The model, however, generally underperforms on broader natural language tasks (e.g., text understanding, open-ended generation), maintaining "D" or "C" tier ratings in A-Eval's diverse task suite after distillation, compared to larger models (Zhao et al., 16 Feb 2025).

5. Limitations, Evaluation Methodology, and Alignment

Evaluation Sensitivity and Reproducibility

Benchmark results for DeepSeek-Distill-Qwen-1.5B are sensitive to seed initialization, sample count, dataset variants, and prompt formatting, with fluctuations of several percentage points common across repeated trials. For reliable reporting, a rigorous evaluation regime is prescribed, including: $N \geq \left( z_{\alpha/2} \frac{s}{E} \right)^2$ for chosen confidence intervals and error margins, and explicit documentation of all parameters (seed, N, dataset variant, instruction position, TP settings) (Sun et al., 5 Jun 2025).

Scaling Behavior and Role Assignment

While the distilled model closes much of the reasoning gap to much larger non-reasoning models, there remain strict upper limits to its chain-of-thought depth; gains plateau beyond 1024 tokens in context, and excessive input sometimes yields redundant or degraded outputs (Anjum, 30 Apr 2025). The model's optimal deployment role is as a discriminator/ranker rather than a generator of domain solutions.

Alignment and Transparency

Mechanistic probing reveals that deception or misalignment signals are not easily separable in 1.5B models but become more detectable at larger scales. For DeepSeek-Distill-Qwen-1.5B, linear probe accuracy for deception detection is at chance, whereas larger reasoning-focused models show >90% accuracy (Boxo et al., 27 Aug 2025). This indicates challenges for direct interpretability and instrumentation at smaller scales.

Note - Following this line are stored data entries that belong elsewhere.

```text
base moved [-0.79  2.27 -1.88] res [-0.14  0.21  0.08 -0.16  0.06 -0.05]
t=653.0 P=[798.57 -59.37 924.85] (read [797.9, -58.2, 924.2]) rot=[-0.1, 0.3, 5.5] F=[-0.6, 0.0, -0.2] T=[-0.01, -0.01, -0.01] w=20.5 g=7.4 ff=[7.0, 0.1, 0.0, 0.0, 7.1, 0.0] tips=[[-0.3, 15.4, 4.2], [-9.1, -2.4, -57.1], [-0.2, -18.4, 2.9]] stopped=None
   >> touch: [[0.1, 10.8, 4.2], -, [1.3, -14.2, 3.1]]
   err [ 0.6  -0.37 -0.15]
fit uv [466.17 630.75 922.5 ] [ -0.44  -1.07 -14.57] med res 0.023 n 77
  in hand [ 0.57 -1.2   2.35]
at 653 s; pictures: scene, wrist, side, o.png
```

6. Comparative Models and Design Trade-offs

• M1 Mamba RNNs: M1 (RNN-based, Mamba architecture) achieves similar reasoning accuracy to DeepSeek-Distill-Qwen-1.5B but with >3× test-time throughput, allowing increased sample generation for self-consistency voting under fixed compute budgets; this is an alternative path for efficient reasoning LLMs (Wang et al., 14 Apr 2025).
• DistilQwen2.5 Series: Extensive multi-agent data augmentation, model fusion, and top-K teacher logit alignment produce models competitive in instruction following and coding, especially where compute constraints are primary (Wang et al., 21 Apr 2025).
• SATURN and Curriculum RL: Using SAT-based curriculum RL, DeepSeek-Distill-Qwen-1.5B can be continually pushed to improve logical reasoning, with measured +14.0 average pass@3 gains on SAT and +4.9 on math/programming benchmarks (Liu et al., 22 May 2025).

7. Broader Research Directions

DeepSeek-Distill-Qwen-1.5B demonstrates that distilled reasoning models can achieve strong practical performance for targeted domains, especially as discriminators and evaluators in agentic workflows. Ongoing research focuses on:

• Offline reinforcement distillation that leverages negative as well as positive teacher traces (e.g., REDI) to maximize the efficiency of knowledge transfer (Xu et al., 30 May 2025).
• Adaptive reward shaping (ShorterBetter, LASER-D, HAPO) for efficient, non-redundant reasoning without manual intervention (Yi et al., 30 Apr 2025, Huang et al., 16 May 2025, Liu et al., 21 May 2025).
• Mechanistic alignment tools for real-time monitoring of model behavior in high-stakes deployments (Boxo et al., 27 Aug 2025).
• Flexible, on-demand realignment at inference or training to permit both "fast" and "slow" thinking as task demands vary (Zhu et al., 15 Jun 2025).

In sum, DeepSeek-Distill-Qwen-1.5B embodies the current synthesis of efficiency, scaled chain-of-thought reasoning, and systematic model distillation in open-source LLM research, with a rapidly evolving suite of methods to address reasoning efficiency, task-specific adaptation, and rigorous empirical validation.